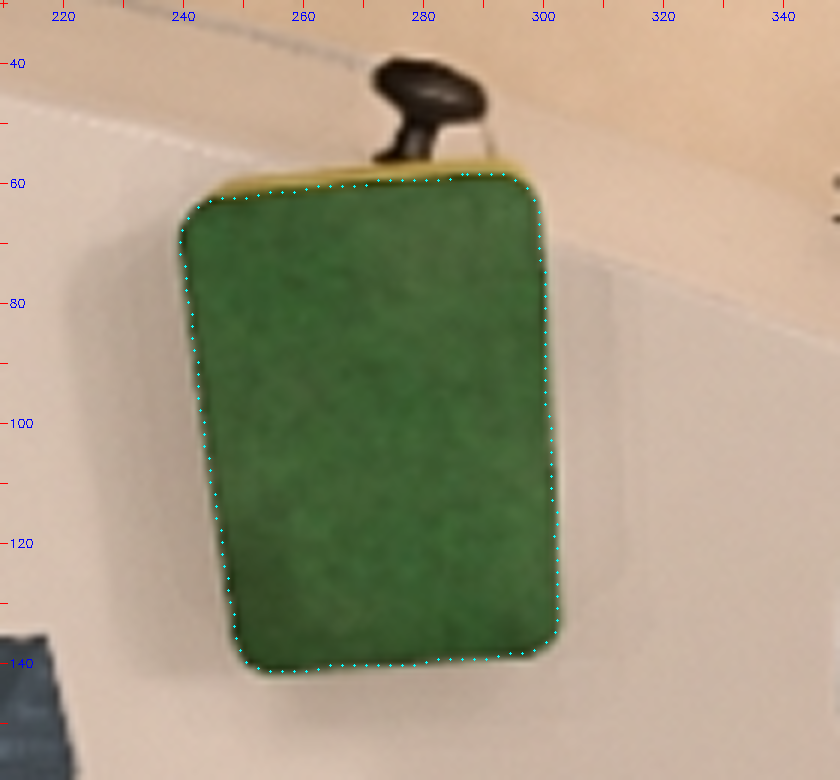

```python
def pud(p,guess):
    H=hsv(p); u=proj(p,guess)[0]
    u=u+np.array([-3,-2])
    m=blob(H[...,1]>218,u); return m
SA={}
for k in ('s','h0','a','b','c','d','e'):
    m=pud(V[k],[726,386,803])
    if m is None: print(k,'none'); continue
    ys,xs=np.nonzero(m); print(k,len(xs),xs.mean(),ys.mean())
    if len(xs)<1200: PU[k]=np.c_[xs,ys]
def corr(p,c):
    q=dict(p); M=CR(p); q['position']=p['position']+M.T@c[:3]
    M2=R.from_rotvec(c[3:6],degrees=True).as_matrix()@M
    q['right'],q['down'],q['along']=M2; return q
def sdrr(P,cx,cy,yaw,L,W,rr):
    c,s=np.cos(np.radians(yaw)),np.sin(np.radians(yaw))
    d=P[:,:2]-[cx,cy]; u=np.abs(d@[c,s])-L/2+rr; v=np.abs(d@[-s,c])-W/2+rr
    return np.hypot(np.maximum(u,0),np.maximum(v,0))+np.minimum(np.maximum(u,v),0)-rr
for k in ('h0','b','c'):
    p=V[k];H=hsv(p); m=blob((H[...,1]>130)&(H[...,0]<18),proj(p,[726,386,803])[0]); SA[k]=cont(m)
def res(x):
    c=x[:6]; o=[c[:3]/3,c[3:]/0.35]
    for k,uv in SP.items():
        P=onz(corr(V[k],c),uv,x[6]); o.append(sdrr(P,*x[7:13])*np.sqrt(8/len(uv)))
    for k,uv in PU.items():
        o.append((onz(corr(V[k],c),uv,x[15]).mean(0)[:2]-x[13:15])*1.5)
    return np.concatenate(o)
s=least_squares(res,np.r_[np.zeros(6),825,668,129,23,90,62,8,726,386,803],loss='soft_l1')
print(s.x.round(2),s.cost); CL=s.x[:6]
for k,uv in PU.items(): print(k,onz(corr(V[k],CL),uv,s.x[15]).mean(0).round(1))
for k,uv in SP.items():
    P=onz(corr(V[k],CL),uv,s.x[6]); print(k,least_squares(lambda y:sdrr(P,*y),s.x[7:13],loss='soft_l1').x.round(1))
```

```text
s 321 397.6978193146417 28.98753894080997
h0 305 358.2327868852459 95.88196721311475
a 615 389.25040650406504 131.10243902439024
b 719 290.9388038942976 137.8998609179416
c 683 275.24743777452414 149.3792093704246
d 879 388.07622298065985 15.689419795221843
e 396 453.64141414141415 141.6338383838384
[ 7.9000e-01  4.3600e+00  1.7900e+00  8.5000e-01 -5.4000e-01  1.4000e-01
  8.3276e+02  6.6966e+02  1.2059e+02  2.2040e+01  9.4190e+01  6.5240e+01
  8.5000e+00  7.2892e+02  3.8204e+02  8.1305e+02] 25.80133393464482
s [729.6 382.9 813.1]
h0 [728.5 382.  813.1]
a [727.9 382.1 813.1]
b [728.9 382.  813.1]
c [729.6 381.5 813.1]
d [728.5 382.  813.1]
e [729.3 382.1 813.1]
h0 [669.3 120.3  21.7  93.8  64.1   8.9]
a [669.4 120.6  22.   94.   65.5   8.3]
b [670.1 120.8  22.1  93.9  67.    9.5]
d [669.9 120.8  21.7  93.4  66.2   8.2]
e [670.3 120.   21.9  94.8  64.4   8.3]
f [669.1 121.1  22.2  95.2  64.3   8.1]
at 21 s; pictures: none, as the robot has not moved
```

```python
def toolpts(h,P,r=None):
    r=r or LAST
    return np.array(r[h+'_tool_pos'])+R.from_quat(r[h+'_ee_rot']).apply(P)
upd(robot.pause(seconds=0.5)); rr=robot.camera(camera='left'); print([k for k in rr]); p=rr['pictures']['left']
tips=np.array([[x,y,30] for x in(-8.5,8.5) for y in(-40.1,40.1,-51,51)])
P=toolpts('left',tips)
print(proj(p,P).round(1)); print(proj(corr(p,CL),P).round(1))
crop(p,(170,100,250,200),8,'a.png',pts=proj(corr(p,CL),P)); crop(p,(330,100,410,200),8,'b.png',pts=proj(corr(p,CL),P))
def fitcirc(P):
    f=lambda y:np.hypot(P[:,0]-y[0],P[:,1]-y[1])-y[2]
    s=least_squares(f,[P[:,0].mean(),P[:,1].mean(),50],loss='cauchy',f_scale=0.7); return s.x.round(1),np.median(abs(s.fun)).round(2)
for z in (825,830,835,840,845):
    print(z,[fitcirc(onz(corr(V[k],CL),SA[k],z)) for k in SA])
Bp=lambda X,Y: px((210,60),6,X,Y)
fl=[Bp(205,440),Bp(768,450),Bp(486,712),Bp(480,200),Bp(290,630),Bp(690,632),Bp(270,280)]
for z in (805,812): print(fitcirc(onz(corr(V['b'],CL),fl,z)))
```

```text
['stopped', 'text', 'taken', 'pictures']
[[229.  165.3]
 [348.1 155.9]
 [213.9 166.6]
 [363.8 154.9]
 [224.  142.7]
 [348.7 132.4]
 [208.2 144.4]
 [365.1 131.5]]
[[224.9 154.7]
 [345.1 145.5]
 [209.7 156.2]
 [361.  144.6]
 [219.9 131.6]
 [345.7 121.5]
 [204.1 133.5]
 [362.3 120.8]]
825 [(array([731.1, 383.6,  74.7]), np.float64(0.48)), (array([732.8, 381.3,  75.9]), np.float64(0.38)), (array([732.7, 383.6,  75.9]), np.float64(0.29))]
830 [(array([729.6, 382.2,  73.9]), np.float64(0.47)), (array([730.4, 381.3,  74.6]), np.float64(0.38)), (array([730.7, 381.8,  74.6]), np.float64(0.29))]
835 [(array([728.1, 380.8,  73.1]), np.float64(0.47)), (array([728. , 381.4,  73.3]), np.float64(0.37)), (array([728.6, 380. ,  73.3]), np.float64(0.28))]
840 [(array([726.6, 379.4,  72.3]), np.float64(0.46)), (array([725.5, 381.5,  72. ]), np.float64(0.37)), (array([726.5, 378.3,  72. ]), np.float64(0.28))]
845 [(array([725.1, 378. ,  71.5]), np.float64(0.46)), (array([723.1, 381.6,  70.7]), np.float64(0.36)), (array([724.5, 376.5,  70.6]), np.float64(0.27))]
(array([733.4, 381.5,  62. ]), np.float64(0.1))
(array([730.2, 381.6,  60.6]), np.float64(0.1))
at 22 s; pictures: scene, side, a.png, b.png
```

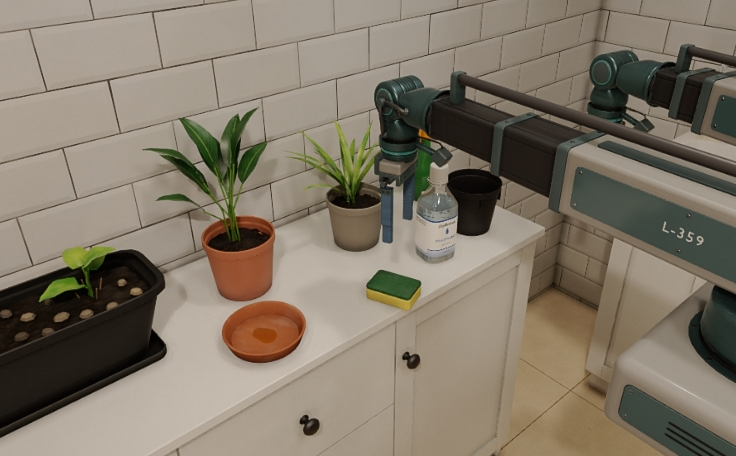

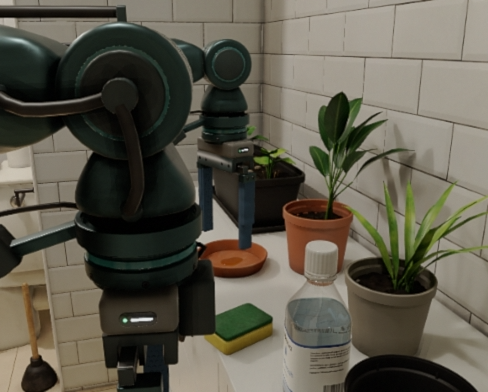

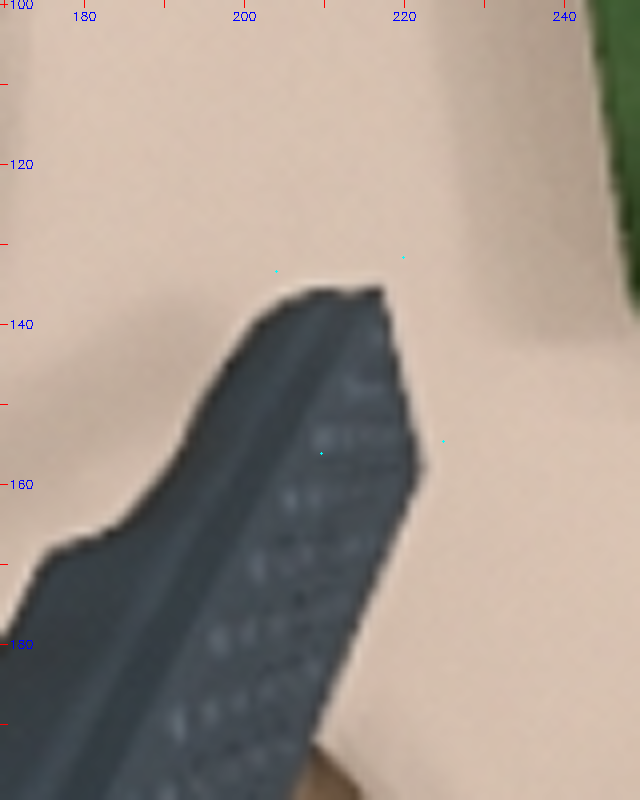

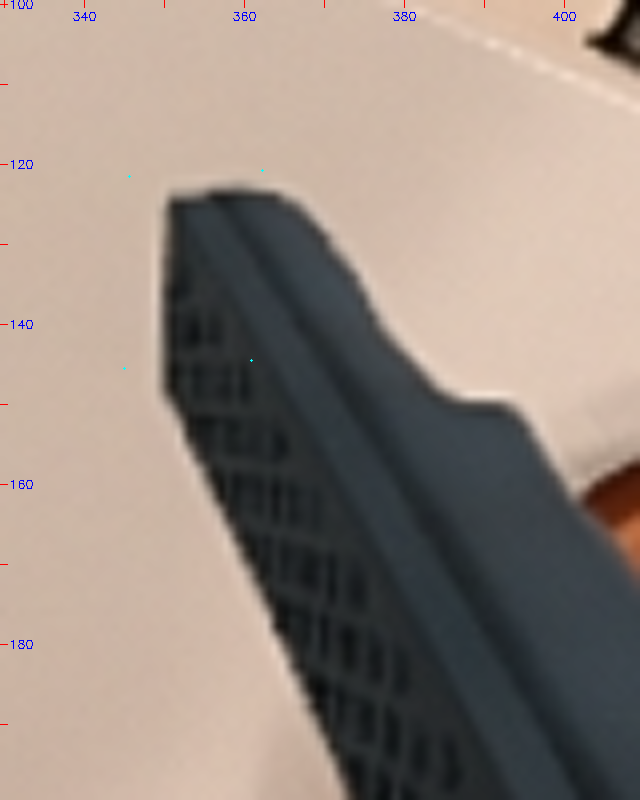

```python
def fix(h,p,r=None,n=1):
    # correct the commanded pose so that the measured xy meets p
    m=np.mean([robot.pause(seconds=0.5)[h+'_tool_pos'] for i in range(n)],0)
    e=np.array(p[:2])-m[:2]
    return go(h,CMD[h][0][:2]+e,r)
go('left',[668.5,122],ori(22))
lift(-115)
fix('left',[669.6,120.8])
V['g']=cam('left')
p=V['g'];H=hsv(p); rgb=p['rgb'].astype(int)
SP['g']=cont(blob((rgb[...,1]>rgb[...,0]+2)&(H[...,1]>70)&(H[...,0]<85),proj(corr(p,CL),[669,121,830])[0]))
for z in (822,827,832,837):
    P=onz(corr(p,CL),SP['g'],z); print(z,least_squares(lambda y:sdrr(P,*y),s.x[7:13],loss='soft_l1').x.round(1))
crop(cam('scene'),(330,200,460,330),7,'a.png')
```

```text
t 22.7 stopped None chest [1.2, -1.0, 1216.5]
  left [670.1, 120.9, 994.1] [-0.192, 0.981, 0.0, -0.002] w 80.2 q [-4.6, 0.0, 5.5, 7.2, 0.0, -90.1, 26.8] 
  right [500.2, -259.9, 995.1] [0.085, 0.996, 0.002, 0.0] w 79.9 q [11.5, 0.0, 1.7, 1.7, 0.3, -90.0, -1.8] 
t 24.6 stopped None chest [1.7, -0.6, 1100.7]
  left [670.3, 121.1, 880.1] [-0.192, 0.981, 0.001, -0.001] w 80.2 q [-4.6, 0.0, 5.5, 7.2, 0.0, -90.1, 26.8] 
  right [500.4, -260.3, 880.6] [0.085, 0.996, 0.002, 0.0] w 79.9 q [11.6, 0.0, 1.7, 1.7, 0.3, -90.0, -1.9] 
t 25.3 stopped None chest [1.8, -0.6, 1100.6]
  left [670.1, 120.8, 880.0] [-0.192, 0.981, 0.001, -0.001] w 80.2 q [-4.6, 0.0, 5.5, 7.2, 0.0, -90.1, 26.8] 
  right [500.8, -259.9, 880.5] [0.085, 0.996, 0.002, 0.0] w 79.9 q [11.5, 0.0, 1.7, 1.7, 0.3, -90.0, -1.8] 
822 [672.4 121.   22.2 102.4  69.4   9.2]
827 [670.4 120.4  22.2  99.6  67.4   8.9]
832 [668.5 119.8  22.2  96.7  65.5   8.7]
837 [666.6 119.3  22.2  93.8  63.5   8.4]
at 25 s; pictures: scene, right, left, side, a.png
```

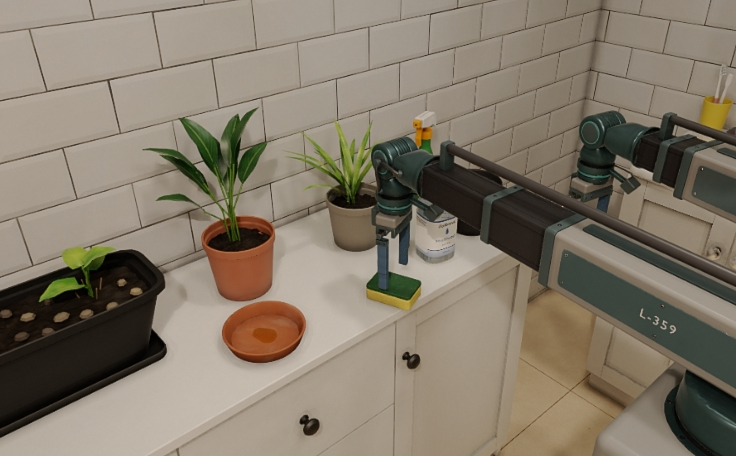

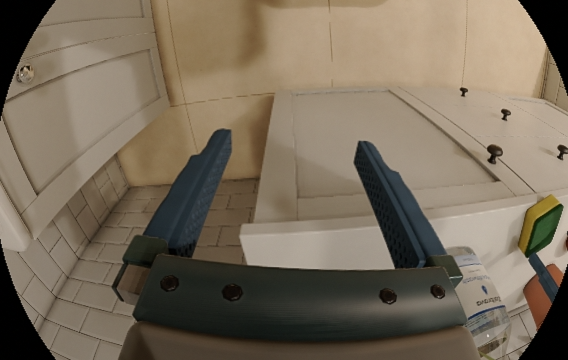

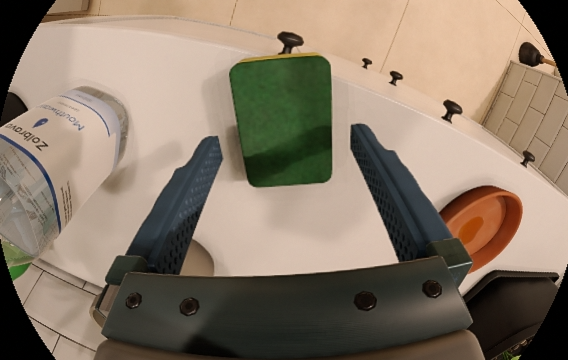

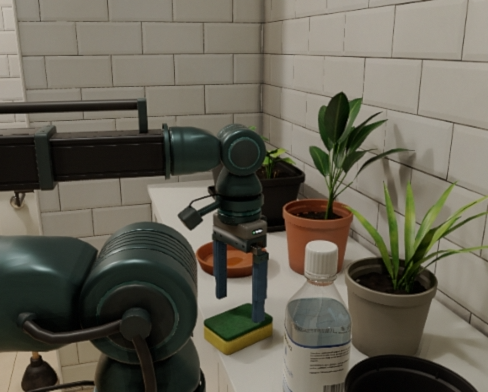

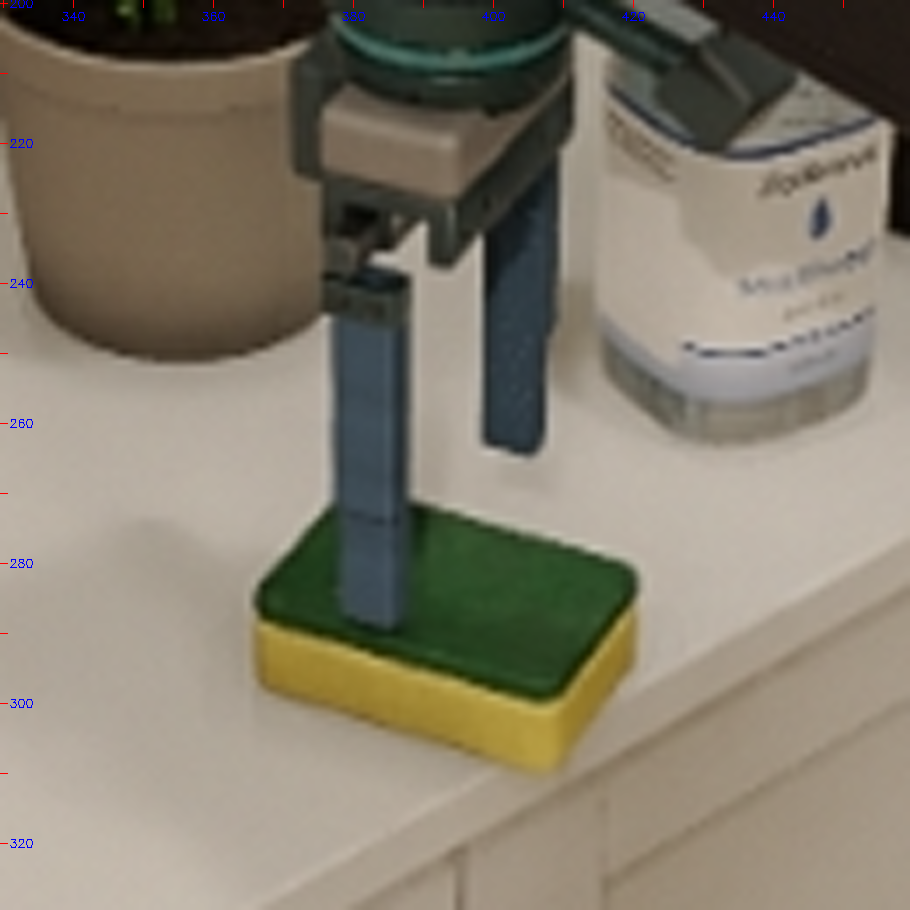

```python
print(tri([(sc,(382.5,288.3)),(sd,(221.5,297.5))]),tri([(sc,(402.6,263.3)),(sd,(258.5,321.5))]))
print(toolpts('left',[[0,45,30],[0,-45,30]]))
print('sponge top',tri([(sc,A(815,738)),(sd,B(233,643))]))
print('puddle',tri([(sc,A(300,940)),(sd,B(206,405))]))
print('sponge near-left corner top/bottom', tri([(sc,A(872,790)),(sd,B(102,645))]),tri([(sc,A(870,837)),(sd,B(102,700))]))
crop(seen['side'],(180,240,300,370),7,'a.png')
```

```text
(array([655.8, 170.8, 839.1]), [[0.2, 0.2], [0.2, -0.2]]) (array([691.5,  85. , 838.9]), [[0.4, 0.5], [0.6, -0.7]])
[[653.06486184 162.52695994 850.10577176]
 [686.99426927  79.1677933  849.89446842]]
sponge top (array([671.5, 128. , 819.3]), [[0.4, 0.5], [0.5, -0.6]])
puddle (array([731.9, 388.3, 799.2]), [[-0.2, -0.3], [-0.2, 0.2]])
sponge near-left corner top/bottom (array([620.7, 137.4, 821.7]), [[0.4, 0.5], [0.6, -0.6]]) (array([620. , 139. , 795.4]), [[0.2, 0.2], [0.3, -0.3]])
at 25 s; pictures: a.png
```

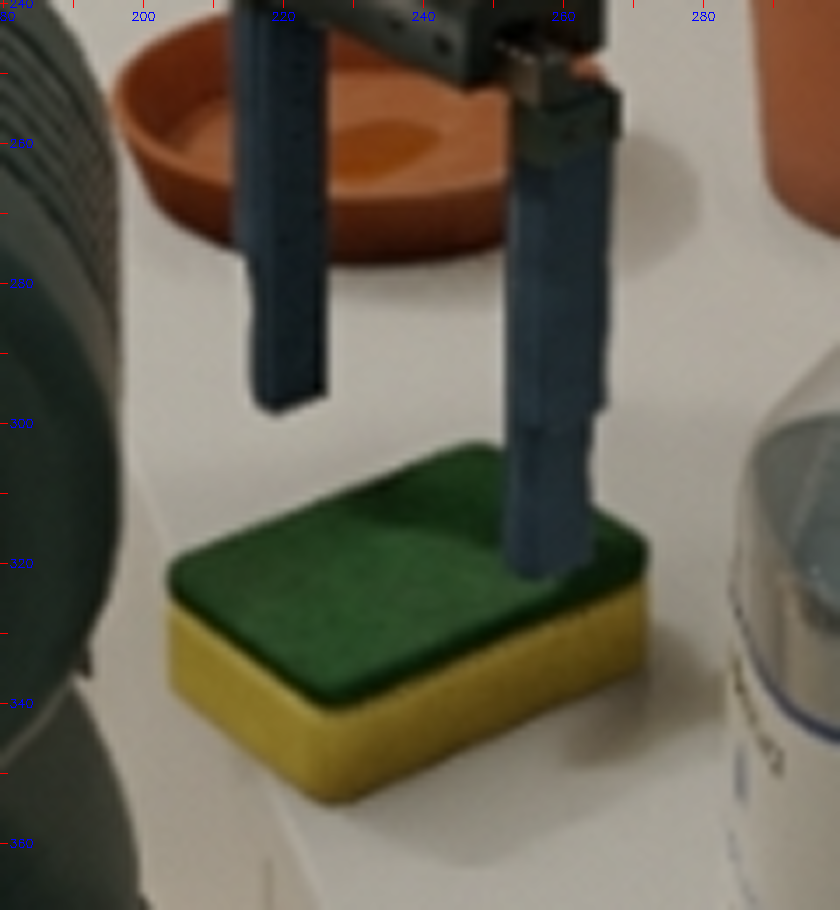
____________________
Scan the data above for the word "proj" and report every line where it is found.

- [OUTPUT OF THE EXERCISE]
    H=hsv(p); u=proj(p,guess)[0]
    p=V[k];H=hsv(p); m=blob((H[...,1]>130)&(H[...,0]<18),proj(p,[726,386,803])[0]); SA[k]=cont(m)
print(proj(p,P).round(1)); print(proj(corr(p,CL),P).round(1))
crop(p,(170,100,250,200),8,'a.png',pts=proj(corr(p,CL),P)); crop(p,(330,100,410,200),8,'b.png',pts=proj(corr(p,CL),P))
SP['g']=cont(blob((rgb[...,1]>rgb[...,0]+2)&(H[...,1]>70)&(H[...,0]<85),proj(corr(p,CL),[669,121,830])[0]))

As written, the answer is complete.